In its combination of realism and the stylized ukiyo-e aesthetic, Fraleigh'south painting advocates different modes of viewing the earth, paralleling the Museum's goal of encouraging visitors to consider new perspectives. When it goes on display, And then we'll walk right up to the sun will engage stylistically with earlier works in the American collection, encouraging new and critical understandings of these paintings from a contemporary signal of view. The feminist and anticolonial messages backside this piece of work tin also be connected to other artists in the drove, such as Joan Snyder, Yinka Shonibare, Faith Ringgold, or Wendy Cherry-red Star.
AAM around the World
Finally, the importance of the AAM in the larger art world is regularly underscored by the quality and quantity of works loaned to be featured in significant exhibitions around the world.
"The Allentown Art Museum has a global footprint," says Mehalakes, "which is possible considering of the inimitable works of art we have to share with other institutions as a result of our donors' generosity."
Referring to the recent Bernard van Orley loan to the BOZAR in Kingdom of belgium, Mehalakes says that when the Museum loans out a piece of art from its own collections, she's "struck by seeing it in the context of a major exhibition of that creative person's masterpieces from all over the world."
"And when the artwork comes back dwelling house, we desire to celebrate its render by highlighting information technology in the gallery," Mehalakes continues. "We desire our members to take a wait at it with fresh eyes knowing that it has received scholarly and popular attention elsewhere."
Recent loans from the Allentown Art Museum Drove
Bernard Van Orley (Flemish, ca. 1488-1541), Portrait of a Admirer, ca. 1520, oil on panel. Samuel H. Kress Collection, 1961. Appeared in Bernard van Orley: Brussels and the Renaissance at BOZAR, Eye for the Arts, Brussels, Belgium.
John Baldessari (American, born 1931), Size/Shape (Destiny), 1988/89, gelatin silver print and acrylic paint. Gift of John and Fannie Saeger, 1989. Appeared in Learning to Read with John Baldessari at Museo Jumex, Mexico City, Mexico.

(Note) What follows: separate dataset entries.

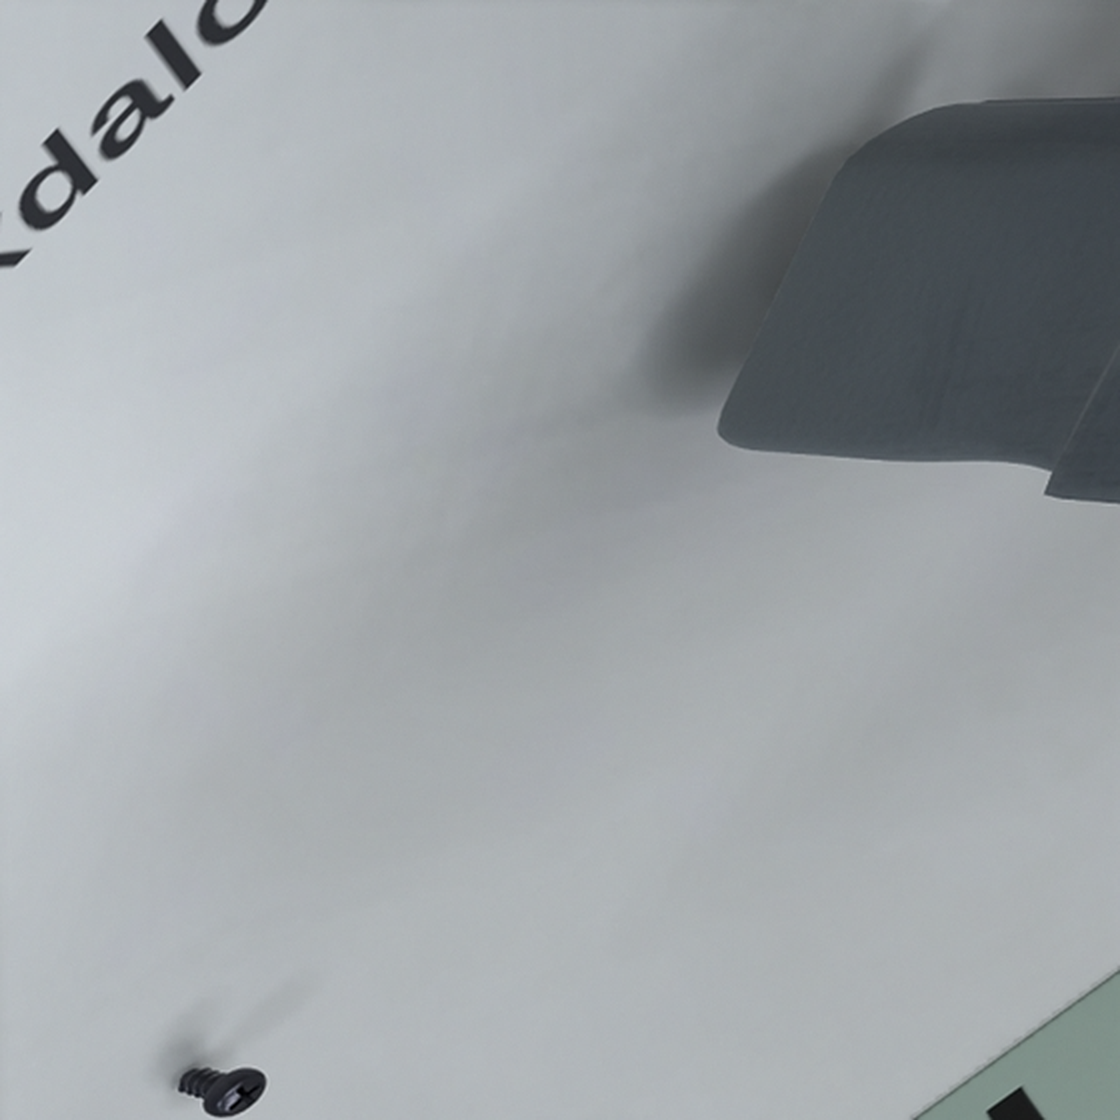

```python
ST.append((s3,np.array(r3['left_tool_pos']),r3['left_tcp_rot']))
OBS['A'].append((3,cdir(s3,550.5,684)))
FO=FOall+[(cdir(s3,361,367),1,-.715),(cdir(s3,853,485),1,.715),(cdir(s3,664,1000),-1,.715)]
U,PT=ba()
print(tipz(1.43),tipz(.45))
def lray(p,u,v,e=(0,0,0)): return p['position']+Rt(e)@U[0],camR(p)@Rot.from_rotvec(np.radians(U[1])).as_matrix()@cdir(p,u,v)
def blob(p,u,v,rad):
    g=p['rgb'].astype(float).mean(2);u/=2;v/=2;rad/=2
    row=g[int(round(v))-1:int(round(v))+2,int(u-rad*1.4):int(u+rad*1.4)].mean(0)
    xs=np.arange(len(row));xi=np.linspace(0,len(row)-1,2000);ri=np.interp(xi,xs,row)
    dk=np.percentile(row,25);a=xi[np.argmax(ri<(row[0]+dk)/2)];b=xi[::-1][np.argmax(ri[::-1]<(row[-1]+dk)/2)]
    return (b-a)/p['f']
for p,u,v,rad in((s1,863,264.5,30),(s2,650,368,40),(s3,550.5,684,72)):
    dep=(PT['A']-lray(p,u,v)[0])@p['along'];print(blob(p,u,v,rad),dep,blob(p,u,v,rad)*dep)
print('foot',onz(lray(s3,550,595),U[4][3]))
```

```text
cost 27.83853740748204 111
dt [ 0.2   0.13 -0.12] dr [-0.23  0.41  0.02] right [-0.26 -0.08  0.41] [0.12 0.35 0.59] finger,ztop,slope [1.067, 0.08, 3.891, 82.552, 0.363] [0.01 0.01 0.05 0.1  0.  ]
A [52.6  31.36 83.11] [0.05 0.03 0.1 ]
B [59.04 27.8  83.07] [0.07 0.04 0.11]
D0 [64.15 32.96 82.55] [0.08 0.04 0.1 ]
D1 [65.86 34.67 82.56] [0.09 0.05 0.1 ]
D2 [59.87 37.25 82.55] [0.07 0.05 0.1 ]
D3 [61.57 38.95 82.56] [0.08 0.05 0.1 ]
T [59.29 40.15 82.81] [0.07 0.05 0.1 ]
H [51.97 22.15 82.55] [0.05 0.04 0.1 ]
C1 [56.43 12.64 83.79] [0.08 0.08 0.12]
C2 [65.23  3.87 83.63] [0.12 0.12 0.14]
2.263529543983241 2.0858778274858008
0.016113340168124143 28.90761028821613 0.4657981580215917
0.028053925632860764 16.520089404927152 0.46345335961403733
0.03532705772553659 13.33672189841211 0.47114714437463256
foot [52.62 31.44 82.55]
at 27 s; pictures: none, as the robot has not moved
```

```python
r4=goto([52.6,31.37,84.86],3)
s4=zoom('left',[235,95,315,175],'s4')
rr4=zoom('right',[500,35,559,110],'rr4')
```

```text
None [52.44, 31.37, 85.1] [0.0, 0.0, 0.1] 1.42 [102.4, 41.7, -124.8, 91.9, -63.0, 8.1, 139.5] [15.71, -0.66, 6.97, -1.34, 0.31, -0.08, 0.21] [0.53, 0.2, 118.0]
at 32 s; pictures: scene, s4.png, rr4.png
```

Peter Grippe (American, 1912-2002), Man with Hammer, 1941, terra cotta. The Grippe Collection, 2009. Appeared in Leap Before Y'all Await. Black Mountain College, 1933-1957 at the Institute of Gimmicky Fine art, Boston, MA; the Armand Hammer Museum, Los Angeles, CA; and the Museum of Fine Arts, Houston, Texas.
Lorenzo Lotto (Venetian, c. 1480-1556), Saint Jerome in the Wilderness, 1515, oil on canvas. Samuel H. Kress Drove, 1960. Appeared in Bergamo in the Renaissance Seen through the Eyes of Marcantonio Michiel at the Adriano Bernareggi Museum, Bergamo, Italian republic.
Harry Bertoia (American, 1915-1978). Double Branched Gongs, 1970/71, bronze canvas and welded bronze. Gift of Audrey and Bernard Berman, 1982. Appearing in Harry Bertoia· Sculpting Mid-Century Modern Life at the Nasher Sculpture Center, Dallas, Texas
Featured image: Marsden Hartley (American. 1877-1943). Approval the Melon (The Indians Bring the Harvest to Christian Mary for Her Blessing), c. 1918, oil on paperboard. Philadelphia Museum of Art: The Alfred Stieglitz Collection, 1949. (1949–18-thirteen)
This commodity originally ran in the winter 2019 issue of Synergy Mag, the magazine for Museum members. Go a Museum member today.